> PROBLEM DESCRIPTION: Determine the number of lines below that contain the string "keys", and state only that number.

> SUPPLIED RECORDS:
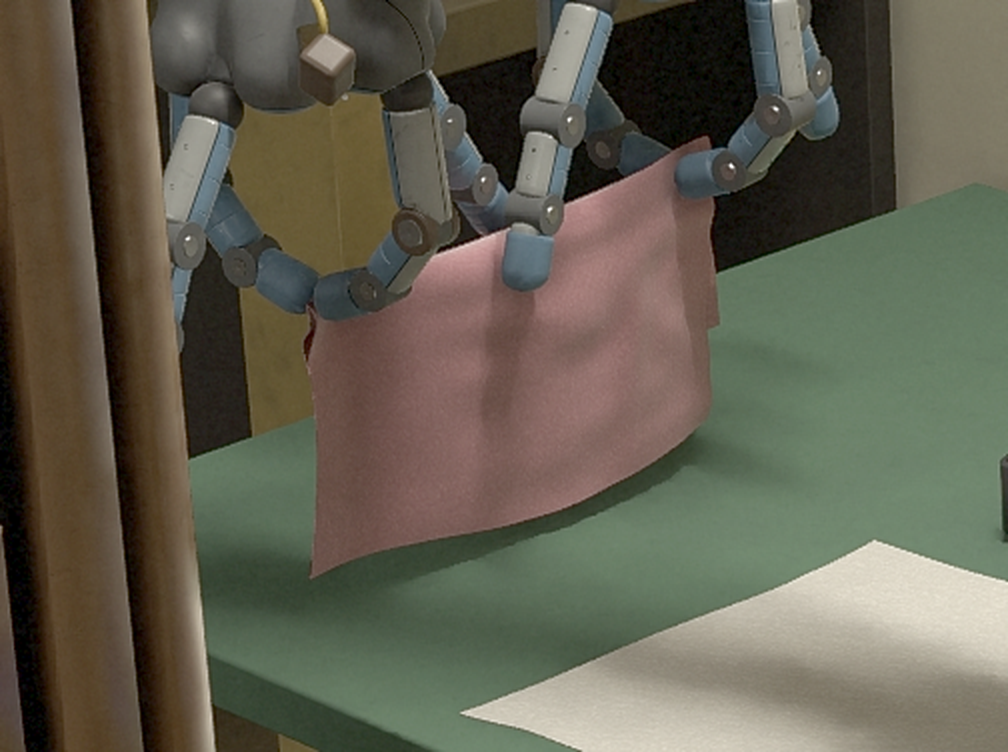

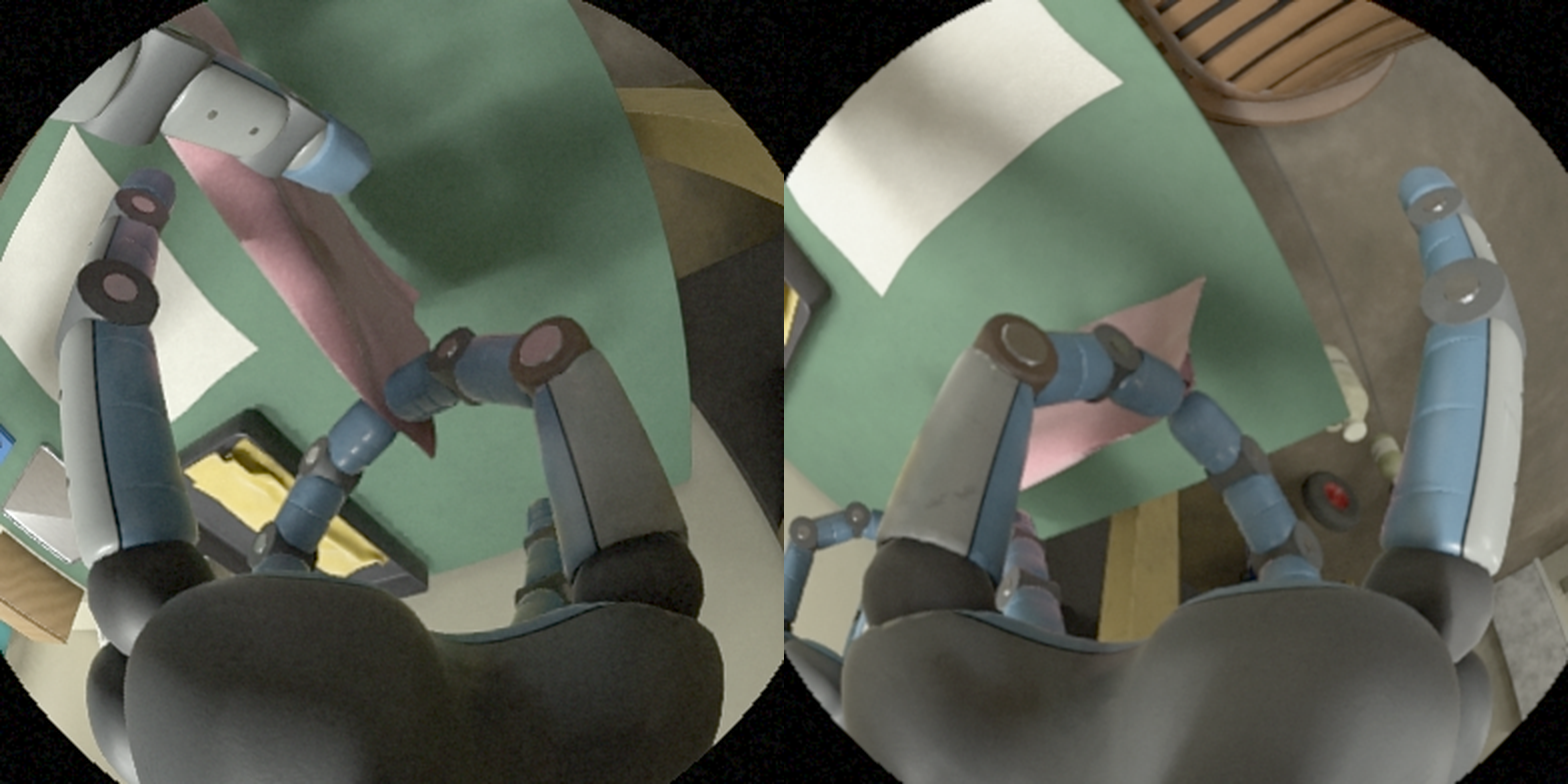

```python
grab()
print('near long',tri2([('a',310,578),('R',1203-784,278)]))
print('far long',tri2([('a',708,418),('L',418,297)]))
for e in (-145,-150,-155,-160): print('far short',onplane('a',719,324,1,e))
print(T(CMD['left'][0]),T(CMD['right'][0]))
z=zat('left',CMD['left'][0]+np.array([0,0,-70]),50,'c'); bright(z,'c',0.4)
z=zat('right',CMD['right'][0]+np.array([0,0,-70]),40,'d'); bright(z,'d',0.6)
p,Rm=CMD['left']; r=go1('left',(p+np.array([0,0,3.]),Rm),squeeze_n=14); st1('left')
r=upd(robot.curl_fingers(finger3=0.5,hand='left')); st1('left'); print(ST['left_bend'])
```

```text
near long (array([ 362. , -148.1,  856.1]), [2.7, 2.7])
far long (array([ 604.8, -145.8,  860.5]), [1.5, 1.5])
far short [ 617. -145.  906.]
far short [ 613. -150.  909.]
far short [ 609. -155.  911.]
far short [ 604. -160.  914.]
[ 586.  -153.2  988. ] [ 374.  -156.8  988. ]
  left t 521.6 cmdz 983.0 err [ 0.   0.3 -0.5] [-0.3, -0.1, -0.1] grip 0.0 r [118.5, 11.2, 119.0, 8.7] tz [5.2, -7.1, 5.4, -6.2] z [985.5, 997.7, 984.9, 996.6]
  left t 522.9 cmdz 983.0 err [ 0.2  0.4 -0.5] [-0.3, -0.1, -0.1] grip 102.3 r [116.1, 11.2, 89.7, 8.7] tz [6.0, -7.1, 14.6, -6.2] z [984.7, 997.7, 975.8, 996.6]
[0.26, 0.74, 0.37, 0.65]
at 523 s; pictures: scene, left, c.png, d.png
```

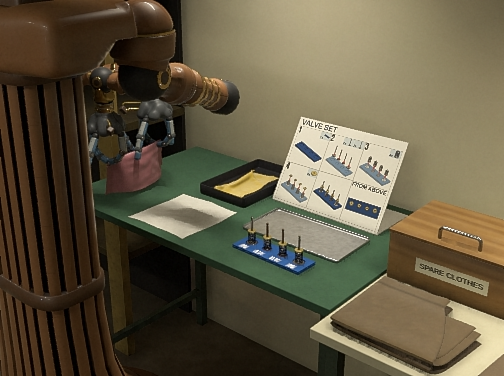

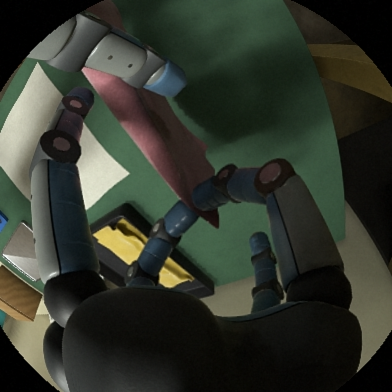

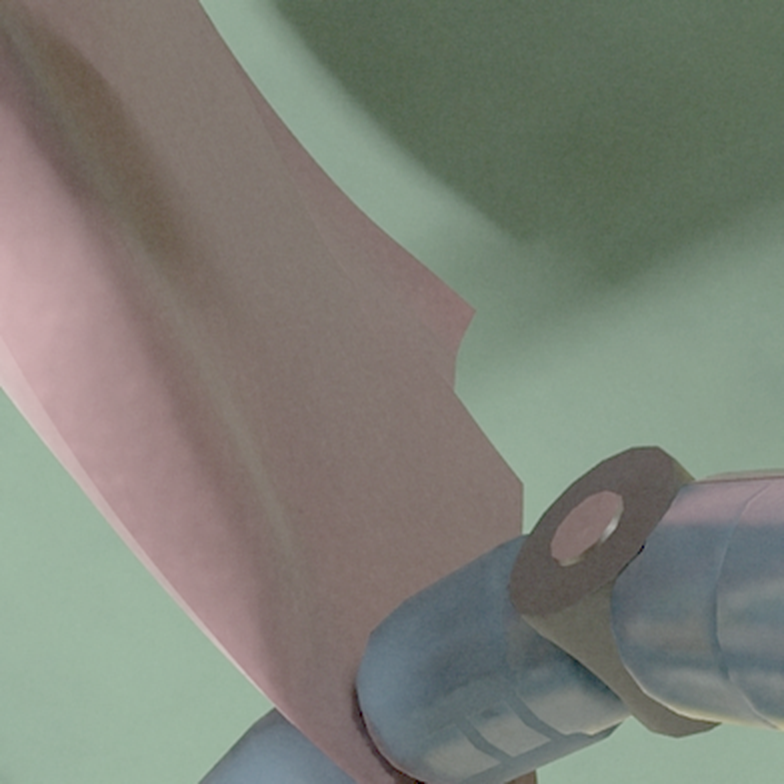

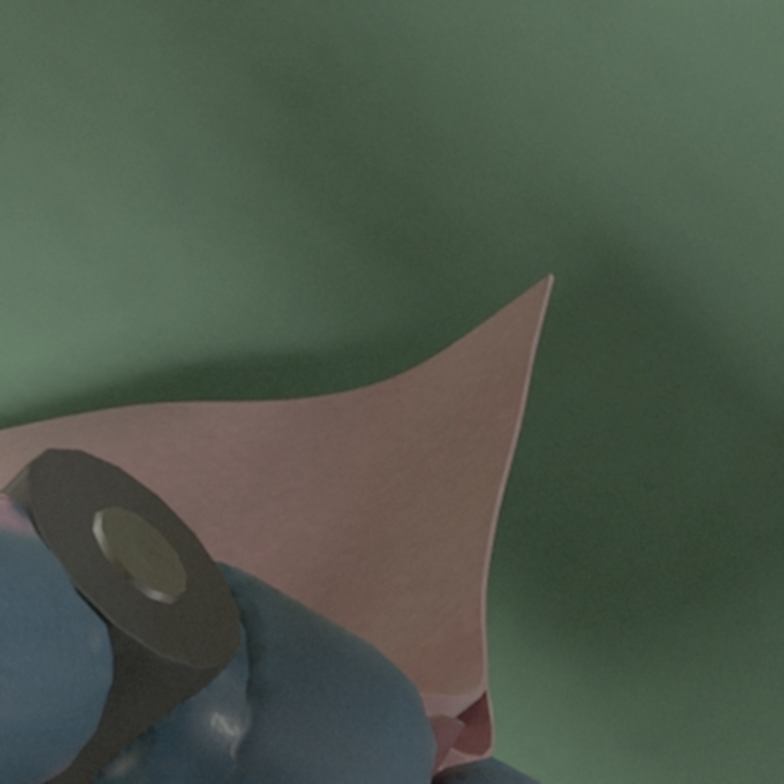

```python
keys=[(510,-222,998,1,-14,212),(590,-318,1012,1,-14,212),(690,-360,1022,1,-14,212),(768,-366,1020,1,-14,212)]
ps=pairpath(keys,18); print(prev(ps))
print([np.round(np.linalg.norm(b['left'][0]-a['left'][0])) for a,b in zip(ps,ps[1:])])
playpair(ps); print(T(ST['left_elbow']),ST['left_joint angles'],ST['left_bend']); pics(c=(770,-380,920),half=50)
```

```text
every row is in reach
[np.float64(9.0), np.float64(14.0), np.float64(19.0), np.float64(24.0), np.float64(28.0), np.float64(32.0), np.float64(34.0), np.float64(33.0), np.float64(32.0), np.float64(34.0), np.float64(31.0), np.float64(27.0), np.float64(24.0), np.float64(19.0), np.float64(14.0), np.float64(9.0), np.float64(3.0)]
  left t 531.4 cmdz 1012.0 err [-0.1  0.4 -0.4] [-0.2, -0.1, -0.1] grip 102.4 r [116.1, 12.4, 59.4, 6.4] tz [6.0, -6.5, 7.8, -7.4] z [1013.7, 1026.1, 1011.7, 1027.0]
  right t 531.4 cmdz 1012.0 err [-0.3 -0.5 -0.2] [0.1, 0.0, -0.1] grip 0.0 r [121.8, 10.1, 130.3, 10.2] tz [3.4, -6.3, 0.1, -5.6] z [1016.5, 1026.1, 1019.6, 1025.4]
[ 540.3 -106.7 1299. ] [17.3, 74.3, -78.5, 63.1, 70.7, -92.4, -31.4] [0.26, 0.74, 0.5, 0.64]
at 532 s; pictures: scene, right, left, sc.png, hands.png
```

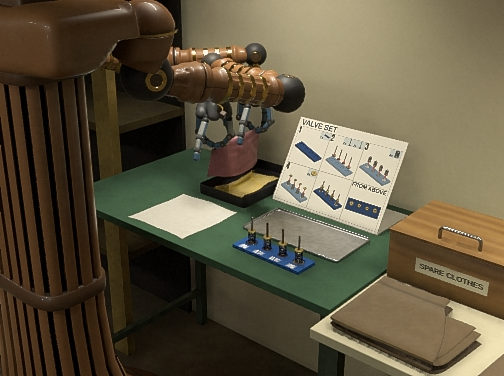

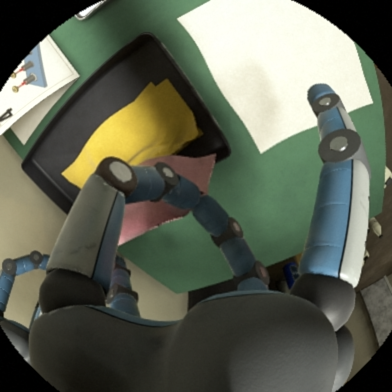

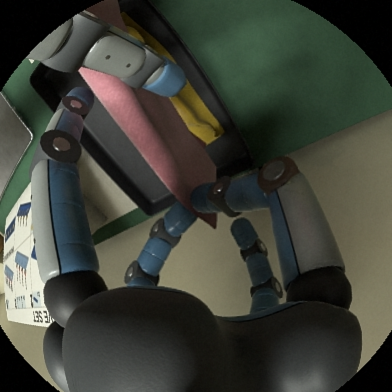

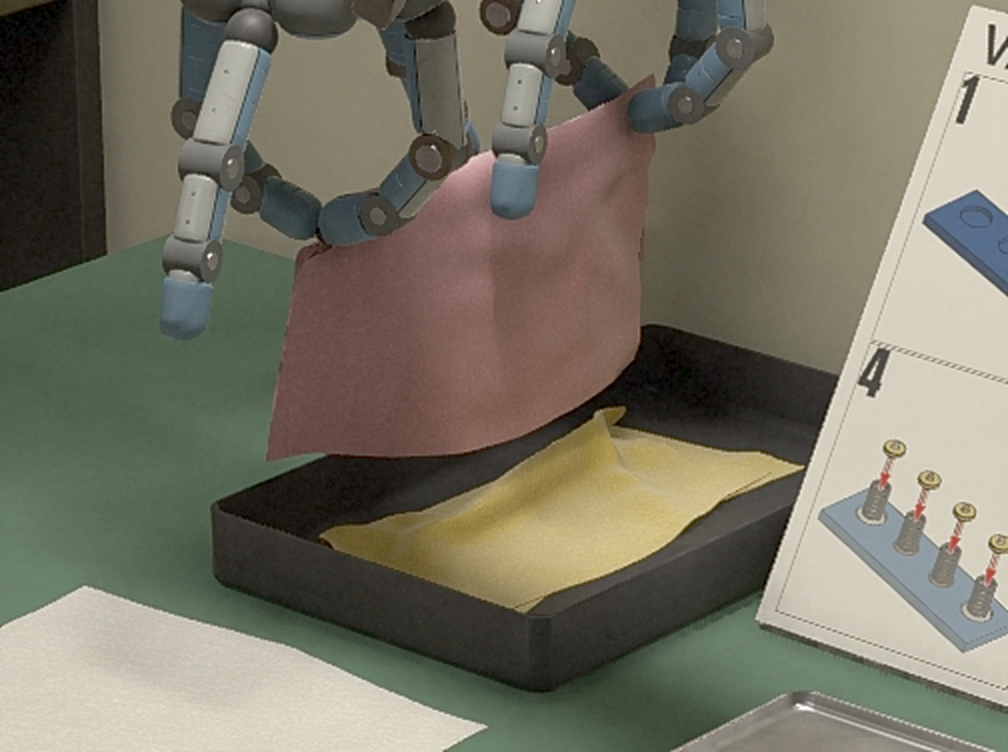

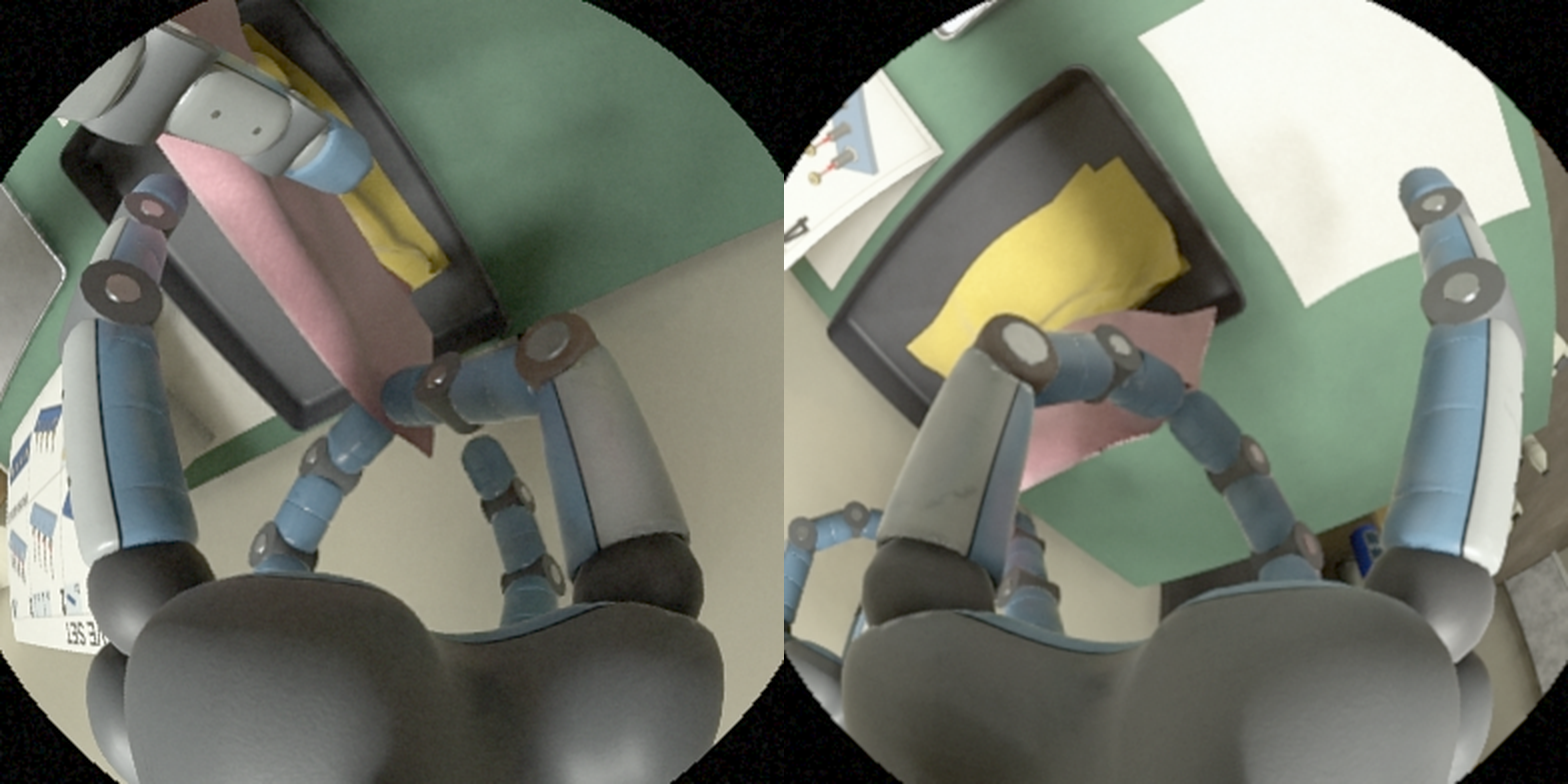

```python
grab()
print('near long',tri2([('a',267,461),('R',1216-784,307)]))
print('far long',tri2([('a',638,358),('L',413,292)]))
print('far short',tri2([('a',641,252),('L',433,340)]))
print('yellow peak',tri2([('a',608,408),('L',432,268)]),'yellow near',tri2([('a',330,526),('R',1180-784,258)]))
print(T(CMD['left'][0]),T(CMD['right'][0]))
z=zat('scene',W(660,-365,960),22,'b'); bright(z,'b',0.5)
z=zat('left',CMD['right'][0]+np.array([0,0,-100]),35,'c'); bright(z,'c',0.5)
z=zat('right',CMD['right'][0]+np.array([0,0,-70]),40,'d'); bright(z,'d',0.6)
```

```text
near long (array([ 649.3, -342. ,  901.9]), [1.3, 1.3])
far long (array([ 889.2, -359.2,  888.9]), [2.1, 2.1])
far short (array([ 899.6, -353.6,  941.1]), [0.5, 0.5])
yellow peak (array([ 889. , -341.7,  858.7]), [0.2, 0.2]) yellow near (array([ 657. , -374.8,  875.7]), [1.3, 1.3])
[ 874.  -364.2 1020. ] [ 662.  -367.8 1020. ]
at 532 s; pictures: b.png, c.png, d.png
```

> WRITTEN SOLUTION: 2